Nach längeren Verhandlungen mit der königlichen Regierung kam der Beschluss am 15.2.1830 zu Stande. Das Grundstück stellte der Colon Büsching Nr. 8., er wurde durch ein Stück Land hinter seinem Haus entschädigt. Der Friedhof wurde mit einer Hainbuchenhecke umgeben, die Kosten betrugen 130 Reichstaler.

1830
01 / 01 / 1830

Der Damm wird gebaut

Von Ovenstädt bis Schenkebiers Werder beginnt der Bau des Dammes. Die Arbeiten wurden damals unter der Leitung von Maurermeister Christian Lühmann Nr. 32 mit Arbeitslosen durchgeführt. Im Jahre 1831 ist der Damm fertiggestellt. Länge ca. 3 km, Breite oben ca.  2 m , Breite an der Sohle : ca. 15 m, Höhe ca. 3 m.

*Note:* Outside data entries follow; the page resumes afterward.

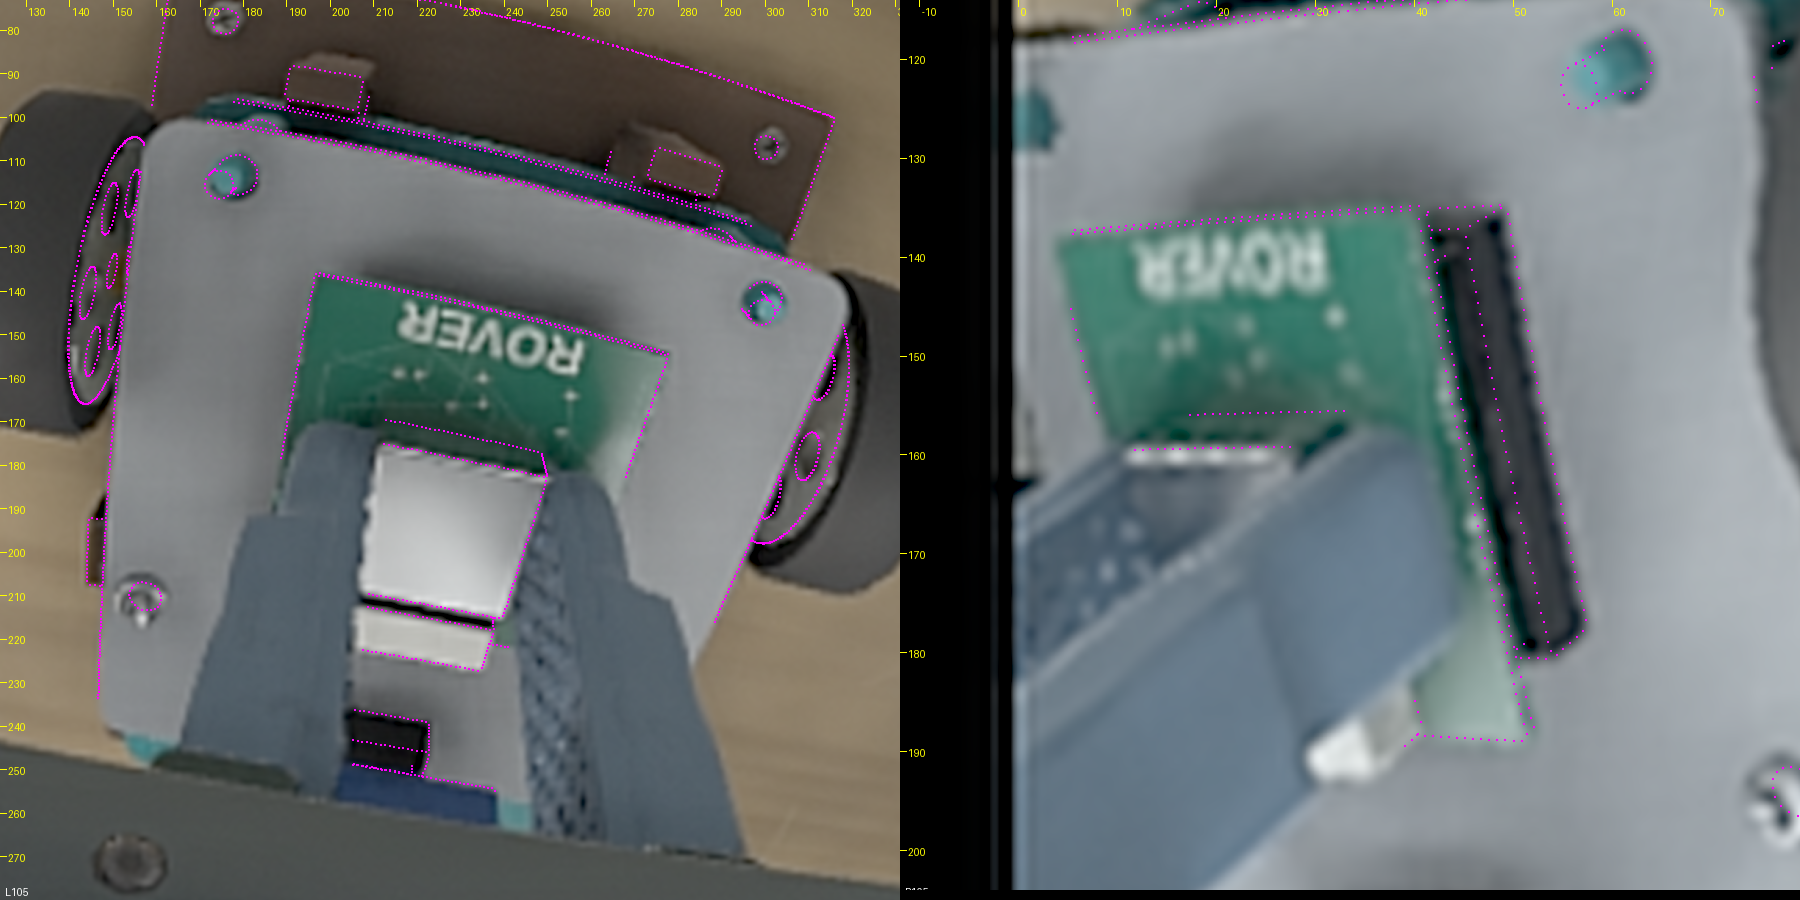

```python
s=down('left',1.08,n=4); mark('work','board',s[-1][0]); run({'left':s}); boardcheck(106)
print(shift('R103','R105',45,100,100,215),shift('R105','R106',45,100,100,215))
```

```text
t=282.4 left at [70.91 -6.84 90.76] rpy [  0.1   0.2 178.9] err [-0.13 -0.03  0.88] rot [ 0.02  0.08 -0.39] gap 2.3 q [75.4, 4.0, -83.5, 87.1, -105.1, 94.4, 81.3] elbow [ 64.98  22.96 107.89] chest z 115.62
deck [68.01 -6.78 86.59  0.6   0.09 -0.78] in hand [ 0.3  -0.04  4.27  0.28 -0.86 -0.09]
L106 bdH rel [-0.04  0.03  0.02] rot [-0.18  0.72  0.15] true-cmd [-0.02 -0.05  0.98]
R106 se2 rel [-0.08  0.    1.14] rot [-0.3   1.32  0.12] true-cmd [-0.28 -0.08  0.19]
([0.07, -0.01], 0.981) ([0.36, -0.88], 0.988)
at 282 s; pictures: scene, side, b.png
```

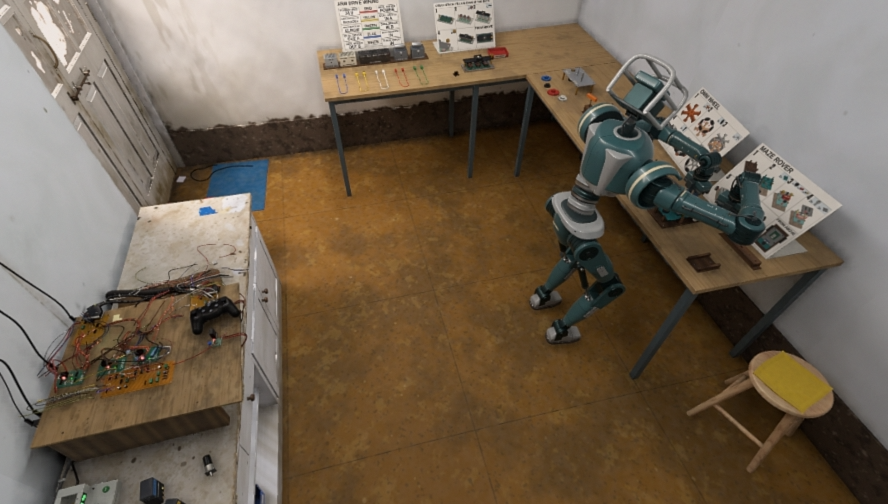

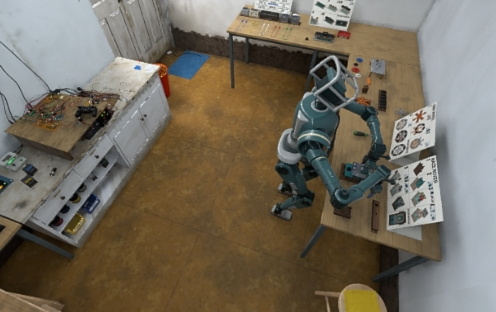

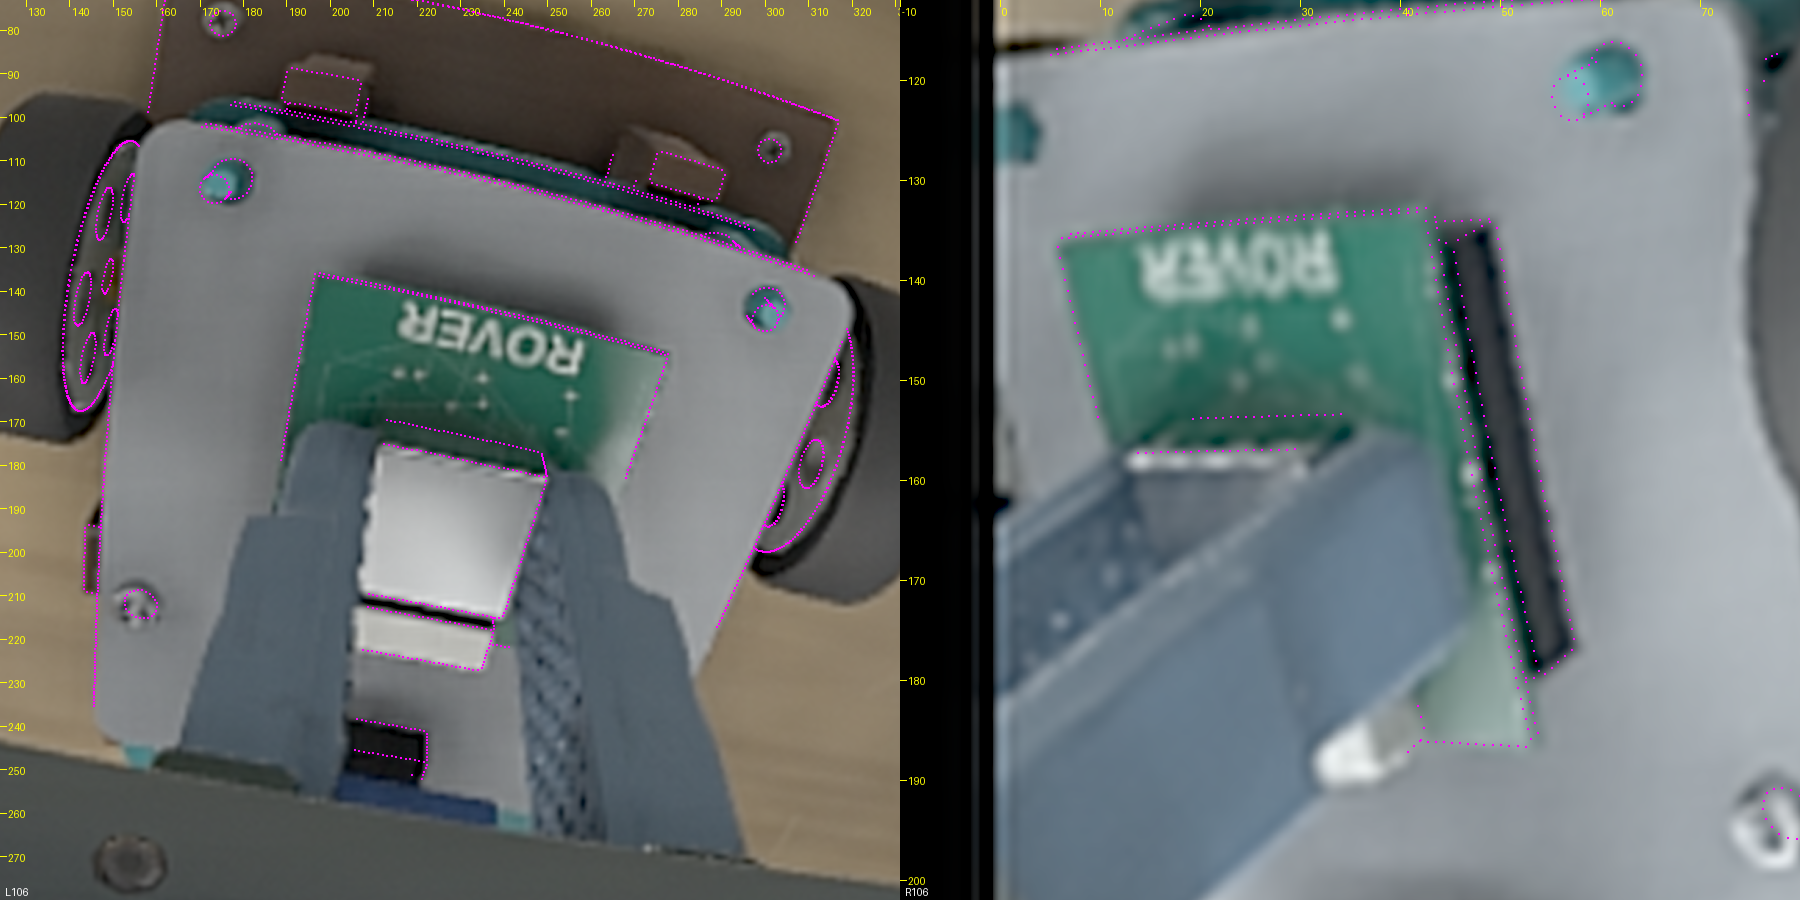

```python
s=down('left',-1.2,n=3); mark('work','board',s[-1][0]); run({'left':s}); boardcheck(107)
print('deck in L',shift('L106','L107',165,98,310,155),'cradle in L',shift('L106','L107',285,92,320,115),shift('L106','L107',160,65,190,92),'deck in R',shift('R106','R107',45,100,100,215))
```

Der Damm wurde mehrfach begradigt und verstärkt, auch ein Fußweg war auf der Krone angelegt.

1811
01 / 01 / 1811

Das Kirchspiel wechselt nach Ovenstädt

Zur Zeit der Fremdherrschaft durch die Franzosen wurde das Dorf 1811 auf Wunsch des größten Teils der Bevölkerung nach Ovenstädt eingepfarrt. Für den nun nötigen Erweiterungsbau der Kirche in Ovenstädt wurden von Münchehagen Bergsteine angefahren. Zur Ausführung des Baues ist es aber nicht gekommen. Im Jahre 1825 kam das Dorf wieder zurück in die Kirchengemeinde Windheim. Von den Steinen wurde die Kirchhofsmauer in Ovenstädt  errichtet.

1795
28 / 04 / 1795

Feuerbrunst auf dem Lindenberg

Die größte bekannte Feuerkatastrophe ereignete sich am 28. April 1795. An diesem Tag brannten auf dem “Lindenberg”, dem höchsten Punkt des Dorfes (Kreuzung Dorfstr.-Brink-Eck) 4 Höfe und das alte Schulgebäude ab. Zwei tote Einwohner, verbrannte Viehbestände und große materielle Verluste waren die Folge. Die Häuser und die Schule werden umgehend aufgebaut, 1796 wird der Schulbetrieb wieder aufgenommen.

1761
01 / 01 / 1761

Brunneninschrift auf dem Meierhof

Brunneninschrift auf dem Meierhof

Dieser Brunnen ist das älteste Zeugnis aus der Zeit vor mehr als 250 Jahren in Hävern. In der Sandsteinfassung erkennt man folgende Initialen : J. Daniel Kaiser AC Elisabey  Hacken 1761. Das bedeutet, Johann Daniel Kaiser aus Hävern war mit der aus Petershagen stammenden Elisabey Hacken verheiratet gewesen. Oberhalb der Inschrift befinden sich links das Familienwappen der Kaisersippe und rechts der Familie Hacken.

1747
01 / 01 / 1747

1747

Aus Amtsunterlagen von 1747 geht hervor, dass damals die Bauernschaft Hävern aus 21 Höfen und 4 Heuerlingshäusern bestand.

1460
01 / 01 / 1460

Werder/Nüring

“Werder“ wird als Wüstung bei Hävern bezeichnet. Diese ist identisch mit der Konsulation “Nüring“, welche den Zehnten (den zehnten Teil des Ertrages an Feld- und Baumfrüchten und des Viehs) an die Obödienz  (geistlichen Oberen) Kutenhausen abführen musste. Nüring ist also der älteste im Zusammenhang mit Hävern überlieferte Familienname. Nüring(ein althochdeutsches Wort) bedeutet soviel wie Nahrung.